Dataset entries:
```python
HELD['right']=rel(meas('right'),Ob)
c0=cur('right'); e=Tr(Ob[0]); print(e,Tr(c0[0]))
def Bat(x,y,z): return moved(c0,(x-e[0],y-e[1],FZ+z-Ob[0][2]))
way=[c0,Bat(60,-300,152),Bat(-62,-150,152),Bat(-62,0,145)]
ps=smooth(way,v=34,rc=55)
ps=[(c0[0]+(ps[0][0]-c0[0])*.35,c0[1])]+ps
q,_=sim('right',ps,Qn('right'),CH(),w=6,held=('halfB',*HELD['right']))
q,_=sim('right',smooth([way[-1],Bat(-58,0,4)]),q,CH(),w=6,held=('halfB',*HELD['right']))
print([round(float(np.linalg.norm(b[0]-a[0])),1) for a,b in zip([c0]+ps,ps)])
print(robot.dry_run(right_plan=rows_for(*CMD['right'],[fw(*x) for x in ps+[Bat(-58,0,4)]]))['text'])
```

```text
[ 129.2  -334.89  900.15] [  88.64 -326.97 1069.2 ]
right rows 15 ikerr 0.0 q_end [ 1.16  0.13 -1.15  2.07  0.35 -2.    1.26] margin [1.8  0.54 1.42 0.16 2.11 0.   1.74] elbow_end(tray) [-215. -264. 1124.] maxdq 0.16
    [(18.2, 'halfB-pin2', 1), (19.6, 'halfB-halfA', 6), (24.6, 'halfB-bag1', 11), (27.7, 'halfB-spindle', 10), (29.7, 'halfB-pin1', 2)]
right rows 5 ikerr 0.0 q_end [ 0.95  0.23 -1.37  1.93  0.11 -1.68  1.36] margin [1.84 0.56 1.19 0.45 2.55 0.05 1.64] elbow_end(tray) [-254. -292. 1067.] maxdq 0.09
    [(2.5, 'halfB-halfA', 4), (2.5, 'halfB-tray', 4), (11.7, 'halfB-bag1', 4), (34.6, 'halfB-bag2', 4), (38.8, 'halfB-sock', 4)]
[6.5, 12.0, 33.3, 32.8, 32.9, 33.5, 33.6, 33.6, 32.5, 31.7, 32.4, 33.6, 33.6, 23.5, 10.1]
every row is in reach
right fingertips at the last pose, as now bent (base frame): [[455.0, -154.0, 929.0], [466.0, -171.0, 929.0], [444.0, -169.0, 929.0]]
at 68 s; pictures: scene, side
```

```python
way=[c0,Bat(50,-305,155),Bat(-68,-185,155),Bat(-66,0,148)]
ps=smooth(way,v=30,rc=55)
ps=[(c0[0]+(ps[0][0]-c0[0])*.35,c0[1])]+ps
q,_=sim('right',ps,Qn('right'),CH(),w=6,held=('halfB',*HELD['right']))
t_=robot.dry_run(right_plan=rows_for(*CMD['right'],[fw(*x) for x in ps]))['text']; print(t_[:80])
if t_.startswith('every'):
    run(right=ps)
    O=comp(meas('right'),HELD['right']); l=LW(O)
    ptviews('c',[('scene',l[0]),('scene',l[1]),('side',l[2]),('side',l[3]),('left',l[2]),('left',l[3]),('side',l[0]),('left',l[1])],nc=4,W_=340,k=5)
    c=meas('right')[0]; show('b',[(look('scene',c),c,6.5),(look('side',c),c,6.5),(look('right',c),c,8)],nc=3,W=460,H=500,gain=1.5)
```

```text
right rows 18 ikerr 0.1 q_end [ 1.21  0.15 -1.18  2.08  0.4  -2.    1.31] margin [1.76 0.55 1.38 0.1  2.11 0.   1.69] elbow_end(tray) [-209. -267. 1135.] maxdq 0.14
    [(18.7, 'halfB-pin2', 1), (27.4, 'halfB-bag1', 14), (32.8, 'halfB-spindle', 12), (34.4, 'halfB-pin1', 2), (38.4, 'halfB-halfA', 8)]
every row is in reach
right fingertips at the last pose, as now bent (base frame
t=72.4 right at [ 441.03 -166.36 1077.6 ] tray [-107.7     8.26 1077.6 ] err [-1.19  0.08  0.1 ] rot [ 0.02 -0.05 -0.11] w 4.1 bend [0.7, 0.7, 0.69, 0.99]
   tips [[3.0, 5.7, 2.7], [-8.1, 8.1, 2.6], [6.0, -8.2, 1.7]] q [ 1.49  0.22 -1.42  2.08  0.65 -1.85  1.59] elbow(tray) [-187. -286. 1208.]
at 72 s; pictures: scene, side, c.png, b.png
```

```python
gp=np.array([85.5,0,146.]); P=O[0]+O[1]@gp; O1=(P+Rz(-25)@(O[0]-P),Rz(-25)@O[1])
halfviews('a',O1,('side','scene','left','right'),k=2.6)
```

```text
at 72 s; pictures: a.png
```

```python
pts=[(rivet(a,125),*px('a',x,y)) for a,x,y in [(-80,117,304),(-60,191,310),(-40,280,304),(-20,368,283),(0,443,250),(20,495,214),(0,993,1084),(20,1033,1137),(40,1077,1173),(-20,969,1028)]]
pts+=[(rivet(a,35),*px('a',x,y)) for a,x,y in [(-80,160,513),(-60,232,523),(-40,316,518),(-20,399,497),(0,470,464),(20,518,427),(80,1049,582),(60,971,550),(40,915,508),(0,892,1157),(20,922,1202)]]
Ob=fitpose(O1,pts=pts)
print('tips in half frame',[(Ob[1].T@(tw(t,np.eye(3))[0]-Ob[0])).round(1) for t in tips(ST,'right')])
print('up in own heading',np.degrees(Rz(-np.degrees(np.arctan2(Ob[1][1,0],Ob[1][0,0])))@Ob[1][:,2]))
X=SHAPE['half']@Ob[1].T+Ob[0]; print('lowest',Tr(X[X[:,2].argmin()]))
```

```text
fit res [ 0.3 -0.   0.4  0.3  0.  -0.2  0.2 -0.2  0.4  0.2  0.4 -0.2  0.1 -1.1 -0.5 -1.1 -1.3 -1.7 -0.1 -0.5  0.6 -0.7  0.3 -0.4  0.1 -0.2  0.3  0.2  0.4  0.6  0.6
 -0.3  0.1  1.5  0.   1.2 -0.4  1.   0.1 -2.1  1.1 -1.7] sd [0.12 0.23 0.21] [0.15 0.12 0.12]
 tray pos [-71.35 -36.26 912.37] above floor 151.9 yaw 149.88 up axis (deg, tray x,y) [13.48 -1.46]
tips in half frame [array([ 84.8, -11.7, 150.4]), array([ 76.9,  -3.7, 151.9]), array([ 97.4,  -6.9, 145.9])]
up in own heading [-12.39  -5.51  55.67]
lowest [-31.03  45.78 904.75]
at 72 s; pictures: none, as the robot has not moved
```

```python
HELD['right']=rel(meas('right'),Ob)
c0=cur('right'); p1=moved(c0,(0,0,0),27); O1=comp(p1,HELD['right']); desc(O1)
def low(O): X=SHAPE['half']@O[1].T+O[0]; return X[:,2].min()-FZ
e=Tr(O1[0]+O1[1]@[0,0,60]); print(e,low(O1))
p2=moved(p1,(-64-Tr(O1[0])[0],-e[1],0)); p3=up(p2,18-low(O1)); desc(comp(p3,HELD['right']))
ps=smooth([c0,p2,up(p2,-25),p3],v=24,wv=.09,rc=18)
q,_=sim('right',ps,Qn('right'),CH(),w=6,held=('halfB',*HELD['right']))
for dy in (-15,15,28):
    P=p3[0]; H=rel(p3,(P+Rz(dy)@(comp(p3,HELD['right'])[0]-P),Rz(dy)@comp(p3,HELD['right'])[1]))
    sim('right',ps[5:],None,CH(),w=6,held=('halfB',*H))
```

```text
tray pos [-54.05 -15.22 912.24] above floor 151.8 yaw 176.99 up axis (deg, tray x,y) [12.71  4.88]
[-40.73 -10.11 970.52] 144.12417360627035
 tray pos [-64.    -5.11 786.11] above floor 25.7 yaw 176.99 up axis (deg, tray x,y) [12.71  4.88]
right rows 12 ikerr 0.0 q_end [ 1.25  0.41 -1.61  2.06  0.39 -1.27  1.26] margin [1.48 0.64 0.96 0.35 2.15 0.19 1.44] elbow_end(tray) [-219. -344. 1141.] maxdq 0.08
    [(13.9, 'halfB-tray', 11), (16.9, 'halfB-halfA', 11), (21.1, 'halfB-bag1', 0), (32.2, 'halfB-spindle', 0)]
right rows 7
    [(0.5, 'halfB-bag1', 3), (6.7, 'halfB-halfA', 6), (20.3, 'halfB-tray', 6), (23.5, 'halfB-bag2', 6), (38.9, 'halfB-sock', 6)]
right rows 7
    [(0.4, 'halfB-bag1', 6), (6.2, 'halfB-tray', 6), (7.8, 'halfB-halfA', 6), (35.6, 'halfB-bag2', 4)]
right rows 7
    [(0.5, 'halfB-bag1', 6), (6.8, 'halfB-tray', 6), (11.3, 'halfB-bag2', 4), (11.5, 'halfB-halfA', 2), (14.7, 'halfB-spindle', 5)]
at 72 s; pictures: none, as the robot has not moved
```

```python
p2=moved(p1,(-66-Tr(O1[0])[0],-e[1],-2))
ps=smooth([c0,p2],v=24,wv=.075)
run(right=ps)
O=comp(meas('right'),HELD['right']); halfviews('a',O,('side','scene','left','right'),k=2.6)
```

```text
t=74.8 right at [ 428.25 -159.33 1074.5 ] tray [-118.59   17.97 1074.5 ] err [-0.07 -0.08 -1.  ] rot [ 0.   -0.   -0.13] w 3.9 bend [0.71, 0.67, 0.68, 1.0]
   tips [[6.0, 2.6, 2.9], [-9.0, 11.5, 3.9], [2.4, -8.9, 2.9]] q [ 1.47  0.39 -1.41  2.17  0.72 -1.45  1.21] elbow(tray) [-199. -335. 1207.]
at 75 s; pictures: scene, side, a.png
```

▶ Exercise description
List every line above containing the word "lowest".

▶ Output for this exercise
X=SHAPE['half']@Ob[1].T+Ob[0]; print('lowest',Tr(X[X[:,2].argmin()]))
lowest [-31.03  45.78 904.75]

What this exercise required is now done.